Яскульский умолкает. Он смущенно просовывает палец между воротничком и шеей.
— И что же? — продолжает он изменившимся голосом и тоном полной растерянности. — Ничего, ну прямо-таки ничего не получается! Пальцем к ней не притронься! Как-то раз я хлопнул ее по «божественной», так она закатила мне оплеуху.
Рауль протирает очки. Он наслаждается беспомощностью глупого мужика. Комичность его положения доставляет Раулю невыразимую радость. Такая женщина, как Карола! И что только забрал себе в голову этот дурень! Она даром живет у него, ест за его столом, и он ей еще деньги платит! Ловко она это устроила, ничего не скажешь! Рауль едва удерживался от смеха.
А Яскульский продолжал рассказывать. По вечерам она читает ему. Она чудесно декламирует, — ведь она была актрисой, говорит по-французски. Кто б это подумал? Однако ни чтение, ни французский язык ему ни к чему, и он вчера серьезно поговорил с ней. «Какие условия ты ставишь, скажи откровенно, Карола? Так дело не пойдет; я ведь делаюсь просто смешон».
— Я совсем обезумел от этой женщины. Мы сидим вместе за столом, я вижу ее каждый час, а один раз — должен тебе признаться, но только это я одному тебе говорю — я подсмотрел, как она купалась. — Яскульский понизил голос и сложил губы точно для поцелуя. — Богиня, Рауль, просто богиня! — прошептал он. — Богиня, да и только.
Раулю стало не по себе, он заерзал на стуле.
— И что же? Назвала она тебе свои условия? — спросил он деловым тоном адвоката.
Он злорадствовал и наслаждался. Яскульский кивнул.
— Да, — сказал он, — условия она назвала. Она потребовала гарантий, что ее положение будет прочно; она, видишь ли, научена горьким опытом. У нее есть ребенок от одного венгерского офицера; этот офицер судится с ней и не платит ей ни гроша. Теперь ребенок тоже в моем доме. Прелестный ребенок! Без него она не хотела переезжать. Как можно после этого осуждать ее, если она многовато просит? Это ее право. Одним словом, она требует двадцать тысяч крон в год.
Яскульский встал, так он был взволнован.
Лицо Рауля осветилось улыбкой удовлетворения. Он открыл рот так, что стали видны его большие крепкие зубы, всё лицо его покрылось складками, и он громко расхохотался. Так этому мужику и надо. Рауль знает его баснословную скупость. Он сам пригласит Каролу в секретарши, он это теперь твердо решил.
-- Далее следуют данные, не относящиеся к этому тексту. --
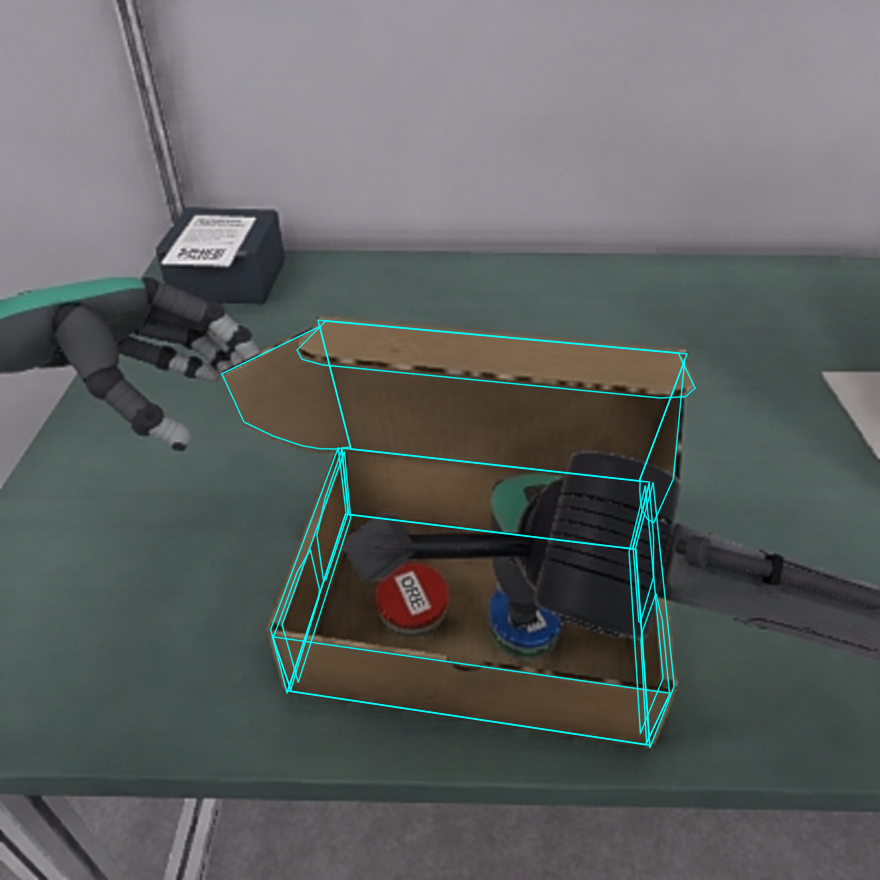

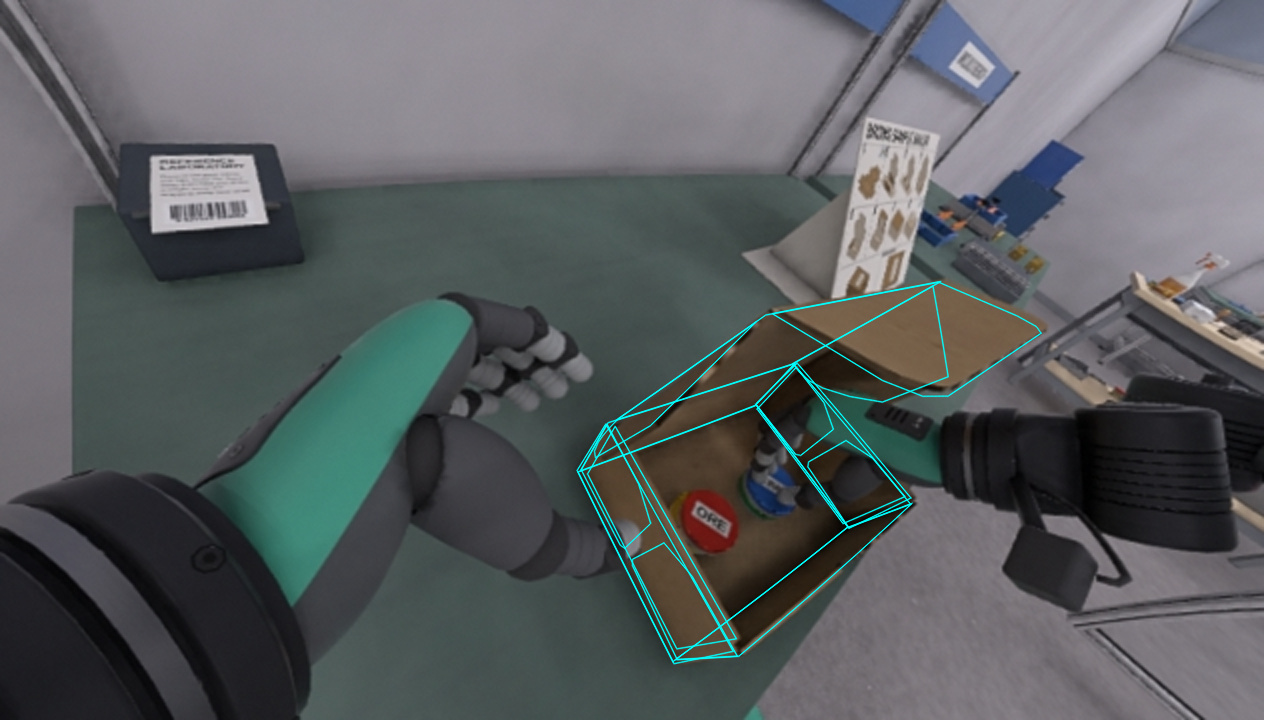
— Двадцать тысяч крон в год! — воскликнул Рауль. — Ничего себе, недурная сумма!
Яскульский задумчиво расхаживает по комнате, поглядывая на потолок. Он кажется Раулю каким-то великаном.
— Да, недурная сумма, — повторяет он. — Очень большая сумма! Но в конце концов, почему мы должны только зарабатывать деньги? На участке Гершуна я уже заработал в четыре раза больше. Купил у Гершуна, а три дня назад продал «Анатолийской нефти», вот и всё. Почему же другим не заработать? — спрашиваю я. Ну что такое двадцать тысяч крон золотом? Отвечай, Рауль: могу я с этими двадцатью тысячами отправиться в постель? Нет, не могу. А с тех пор как я увидал ее в ванне... Нет, само небо посылает мне эту женщину, — ведь мне уже за шестьдесят! Я бы и женился на ней, если бы она захотела. Ты сам, Рауль, как-то сказал мне, что на ней можно было бы и жениться. Тогда я посмеялся над тобой...
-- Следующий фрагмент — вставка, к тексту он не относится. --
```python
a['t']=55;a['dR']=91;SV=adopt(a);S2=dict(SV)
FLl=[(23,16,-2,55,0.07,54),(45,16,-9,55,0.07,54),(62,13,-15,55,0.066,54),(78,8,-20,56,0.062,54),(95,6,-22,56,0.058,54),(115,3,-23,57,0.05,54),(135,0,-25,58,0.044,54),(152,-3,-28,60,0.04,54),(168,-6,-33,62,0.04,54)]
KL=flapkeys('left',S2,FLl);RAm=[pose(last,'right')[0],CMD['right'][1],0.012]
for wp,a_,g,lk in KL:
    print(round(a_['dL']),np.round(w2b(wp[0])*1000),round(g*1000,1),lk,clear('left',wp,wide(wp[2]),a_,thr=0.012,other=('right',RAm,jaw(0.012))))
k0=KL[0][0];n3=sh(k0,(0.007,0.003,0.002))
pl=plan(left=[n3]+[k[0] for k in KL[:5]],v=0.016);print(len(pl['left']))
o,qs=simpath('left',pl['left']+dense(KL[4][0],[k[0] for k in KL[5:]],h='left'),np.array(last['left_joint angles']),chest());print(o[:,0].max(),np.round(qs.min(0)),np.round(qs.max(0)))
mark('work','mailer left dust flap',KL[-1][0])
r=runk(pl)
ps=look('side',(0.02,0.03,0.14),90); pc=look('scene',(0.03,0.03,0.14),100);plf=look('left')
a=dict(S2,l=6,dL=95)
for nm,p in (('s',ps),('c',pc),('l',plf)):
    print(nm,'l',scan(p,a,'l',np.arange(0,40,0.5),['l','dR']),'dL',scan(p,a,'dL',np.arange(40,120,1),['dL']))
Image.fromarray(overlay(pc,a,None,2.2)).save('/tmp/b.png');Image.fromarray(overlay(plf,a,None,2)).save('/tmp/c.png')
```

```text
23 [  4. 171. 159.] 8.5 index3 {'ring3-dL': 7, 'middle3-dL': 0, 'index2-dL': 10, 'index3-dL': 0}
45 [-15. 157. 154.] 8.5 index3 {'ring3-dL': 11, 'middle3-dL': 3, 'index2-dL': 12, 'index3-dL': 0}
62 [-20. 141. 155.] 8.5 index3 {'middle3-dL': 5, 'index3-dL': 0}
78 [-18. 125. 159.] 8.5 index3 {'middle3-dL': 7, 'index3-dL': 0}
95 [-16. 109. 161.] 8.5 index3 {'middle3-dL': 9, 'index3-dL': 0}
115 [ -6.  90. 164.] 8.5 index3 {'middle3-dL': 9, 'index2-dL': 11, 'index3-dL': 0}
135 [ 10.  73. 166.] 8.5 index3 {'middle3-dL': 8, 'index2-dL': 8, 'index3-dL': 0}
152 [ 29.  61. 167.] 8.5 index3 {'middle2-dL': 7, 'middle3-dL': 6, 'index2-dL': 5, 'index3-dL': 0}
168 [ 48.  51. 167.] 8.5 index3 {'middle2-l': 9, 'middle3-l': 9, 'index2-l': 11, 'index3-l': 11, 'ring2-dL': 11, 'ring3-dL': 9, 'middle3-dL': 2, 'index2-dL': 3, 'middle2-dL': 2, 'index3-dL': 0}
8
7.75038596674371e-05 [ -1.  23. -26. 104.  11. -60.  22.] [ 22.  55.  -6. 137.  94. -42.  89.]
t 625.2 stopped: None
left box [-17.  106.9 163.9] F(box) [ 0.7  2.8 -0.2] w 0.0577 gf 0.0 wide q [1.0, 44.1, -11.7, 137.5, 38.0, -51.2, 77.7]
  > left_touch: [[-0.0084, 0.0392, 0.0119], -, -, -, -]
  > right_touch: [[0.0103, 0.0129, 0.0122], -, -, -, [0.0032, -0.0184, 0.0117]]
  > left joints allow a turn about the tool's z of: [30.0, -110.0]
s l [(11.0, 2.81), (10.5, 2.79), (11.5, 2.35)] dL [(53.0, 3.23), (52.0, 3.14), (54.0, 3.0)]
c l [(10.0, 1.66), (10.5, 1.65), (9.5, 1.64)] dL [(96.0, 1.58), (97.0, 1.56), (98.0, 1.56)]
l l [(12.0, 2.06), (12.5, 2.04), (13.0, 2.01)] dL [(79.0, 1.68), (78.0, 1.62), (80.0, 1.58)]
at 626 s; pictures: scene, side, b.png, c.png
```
Яскульский остановился перед письменным столом и наклонился к Раулю:
— Я решил дать ей эти гарантии, за этим я и пришел к тебе, Рауль! Она хочет оформить всё нотариально.
IX
Перед домом Франциски остановился большой грузовик, наполненный тяжелыми ящиками. Это были ящики с книгами: Франциска устраивала у себя библиотеку. Отныне всех визитеров она принимала в библиотеке, и на столах всегда лежали раскрытые новые книги — французские стихи, какой-нибудь английский роман. Франциска усердно изучала иностранные языки. В Анатоле жила одна старая дама, немка, фрейлейн фон Пельниц. Она уже двадцать лет занималась преподаванием языков молодым девушкам. Ей уже за пятьдесят. У нее были белоснежные седины и необыкновенно аристократическая осанка. Фрейлейн фон Пельниц каждое утро приходила к Франциске на урок, а в конце концов стала проводить у нее целый день. Она сделалась своего рода компаньонкой. Франциска болтала по-французски и по-английски, она усваивала языки необычайно легко. Теперь она нередко здоровалась со своими гостями по-французски. Казалось, она совсем забыла свой родной язык.
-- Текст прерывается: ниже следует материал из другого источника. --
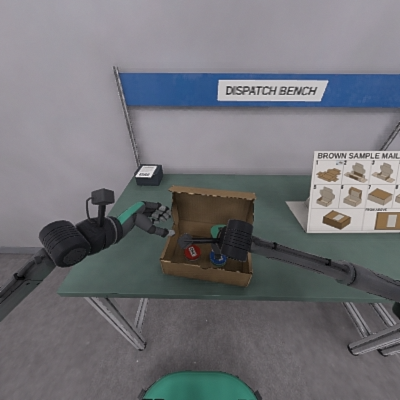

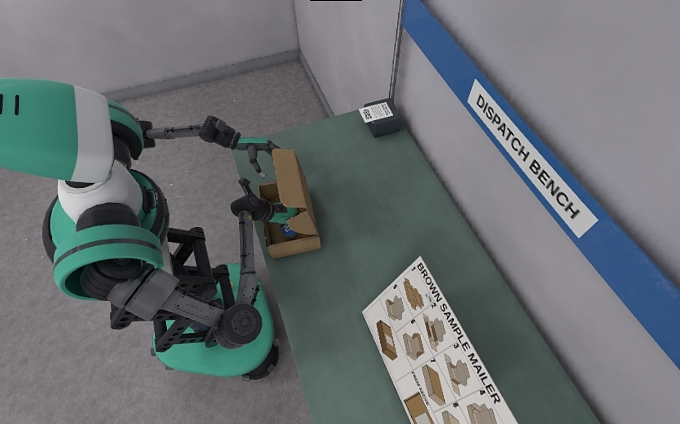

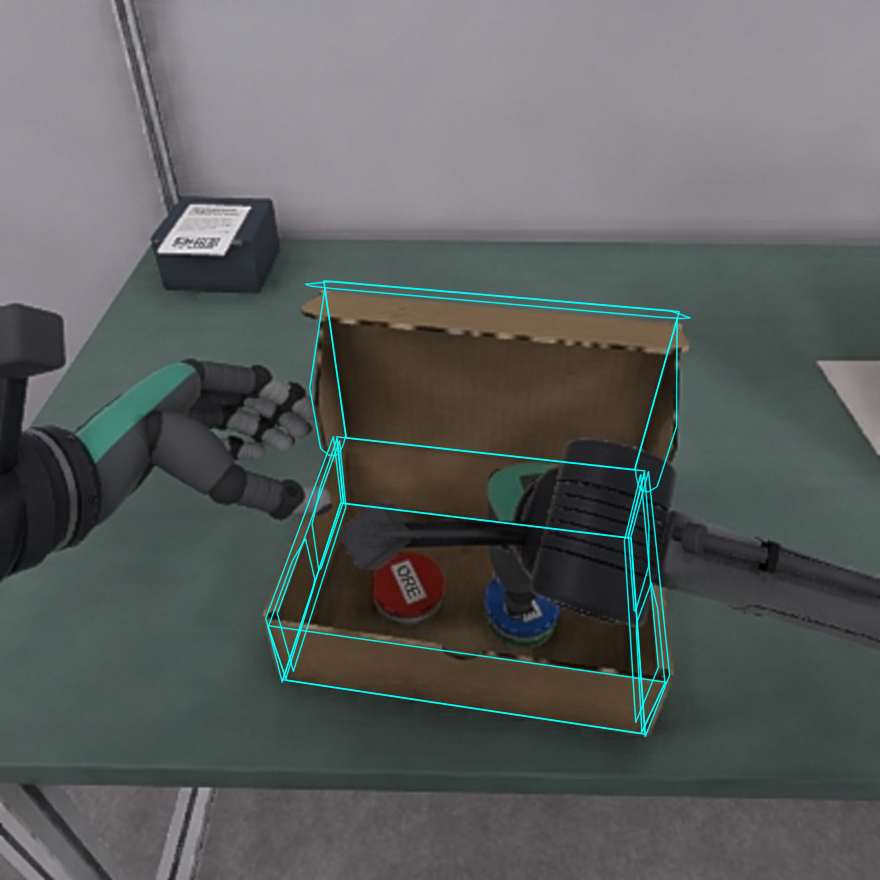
Фрейлейн фон Пельниц вращалась в свое время в большом свете и учила Франциску, как светская дама должна сидеть, ходить, есть и одеваться. Она наблюдала за домом и за слугами и не терпела ни малейшей небрежности в сервировке. В короткий срок дом Франциски стал образцом для всех хозяек, а кухня теперь считалась лучшей в Анатоле.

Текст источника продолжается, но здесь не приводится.